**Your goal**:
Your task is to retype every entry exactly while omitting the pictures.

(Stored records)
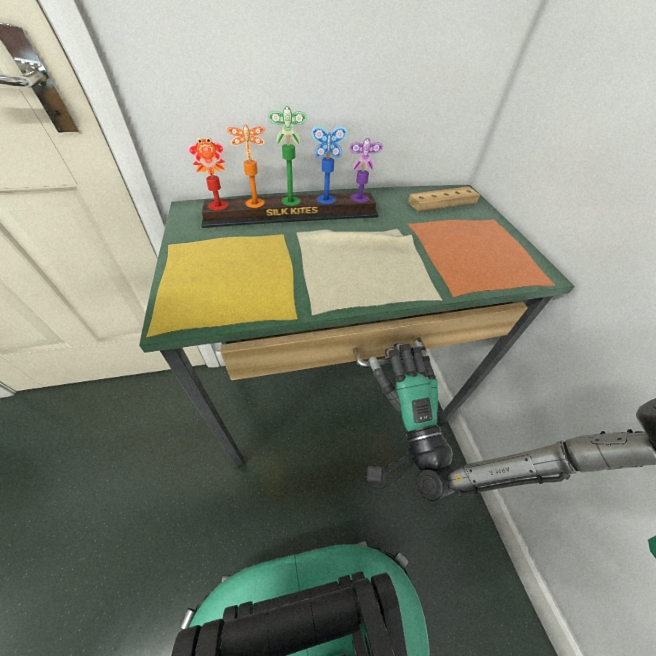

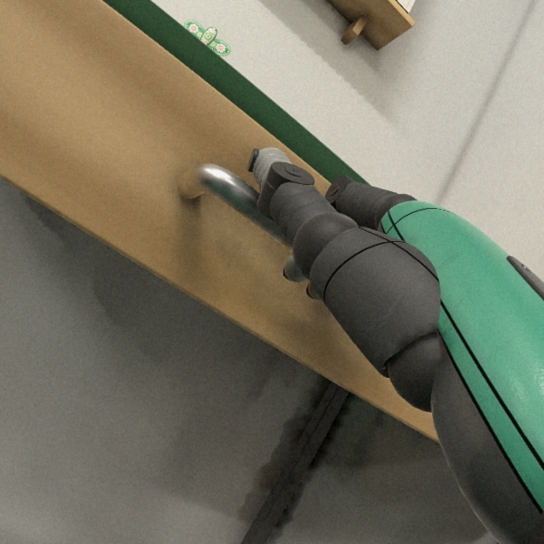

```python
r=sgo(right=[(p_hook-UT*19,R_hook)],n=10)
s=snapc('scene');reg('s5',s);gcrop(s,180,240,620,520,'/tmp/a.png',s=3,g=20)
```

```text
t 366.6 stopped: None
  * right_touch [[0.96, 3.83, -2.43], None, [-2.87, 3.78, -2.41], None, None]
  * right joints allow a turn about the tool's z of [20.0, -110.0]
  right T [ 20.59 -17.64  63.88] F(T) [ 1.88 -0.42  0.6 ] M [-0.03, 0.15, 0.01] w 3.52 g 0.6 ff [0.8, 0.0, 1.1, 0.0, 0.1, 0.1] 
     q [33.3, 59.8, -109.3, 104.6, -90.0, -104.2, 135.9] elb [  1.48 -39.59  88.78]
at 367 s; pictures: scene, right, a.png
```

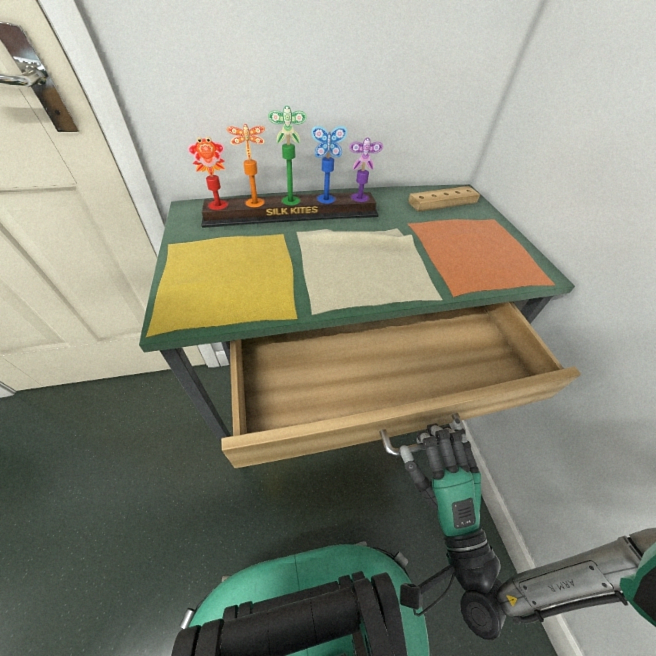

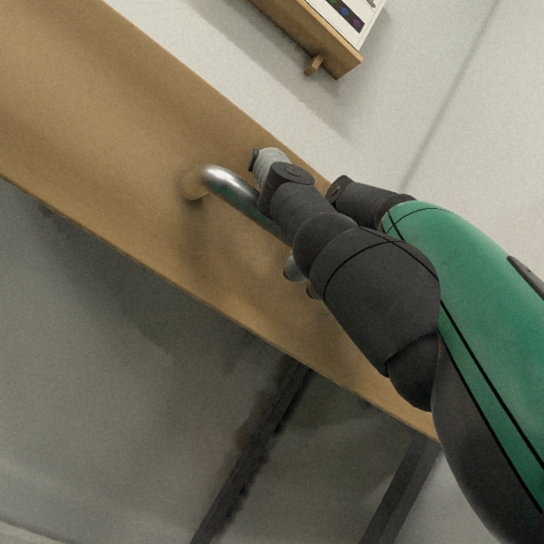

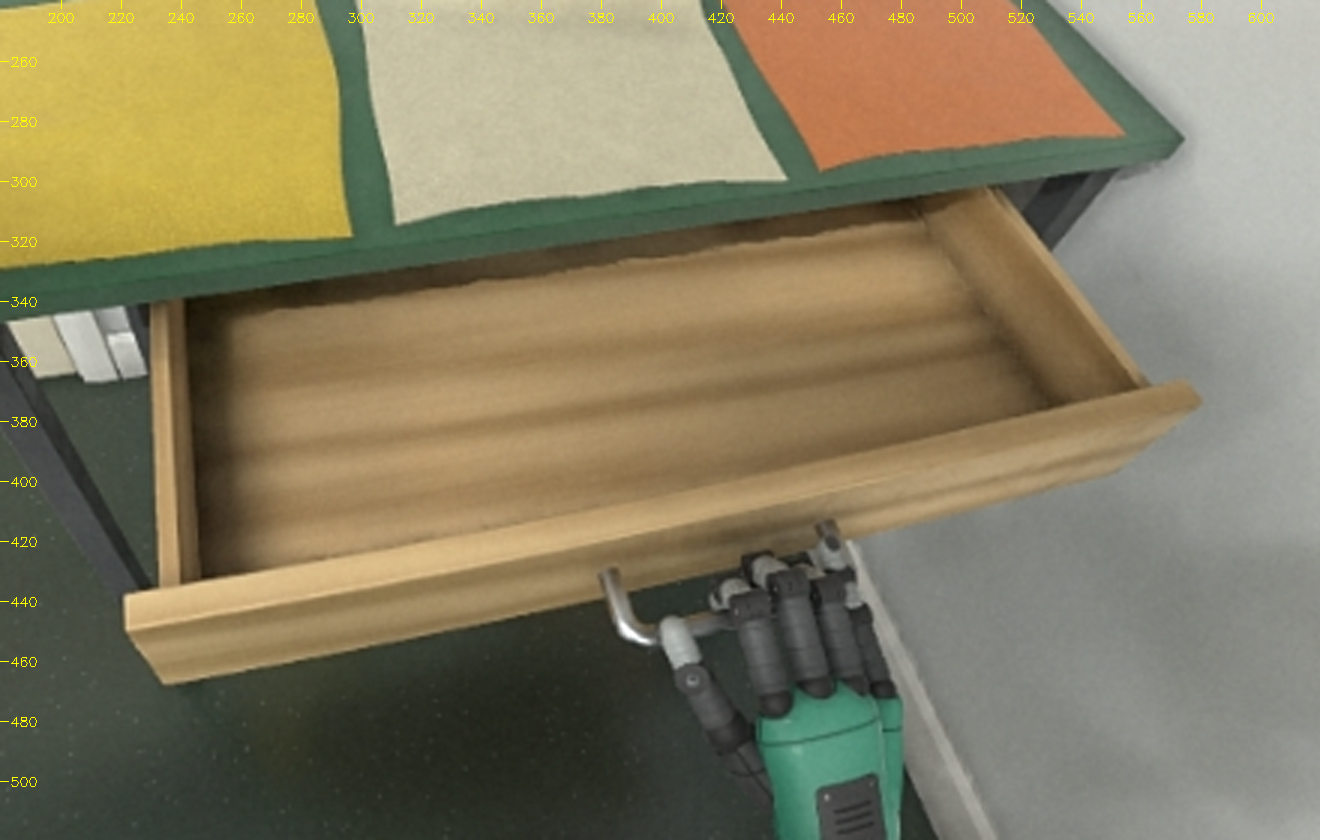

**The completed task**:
```python
r=sgo(right=[(p_hook-UT*19,R_hook)],n=10)
s=snapc('scene');reg('s5',s);gcrop(s,180,240,620,520,'/tmp/a.png',s=3,g=20)
```

```text
t 366.6 stopped: None
  * right_touch [[0.96, 3.83, -2.43], None, [-2.87, 3.78, -2.41], None, None]
  * right joints allow a turn about the tool's z of [20.0, -110.0]
  right T [ 20.59 -17.64  63.88] F(T) [ 1.88 -0.42  0.6 ] M [-0.03, 0.15, 0.01] w 3.52 g 0.6 ff [0.8, 0.0, 1.1, 0.0, 0.1, 0.1] 
     q [33.3, 59.8, -109.3, 104.6, -90.0, -104.2, 135.9] elb [  1.48 -39.59  88.78]
at 367 s; pictures: scene, right, a.png
```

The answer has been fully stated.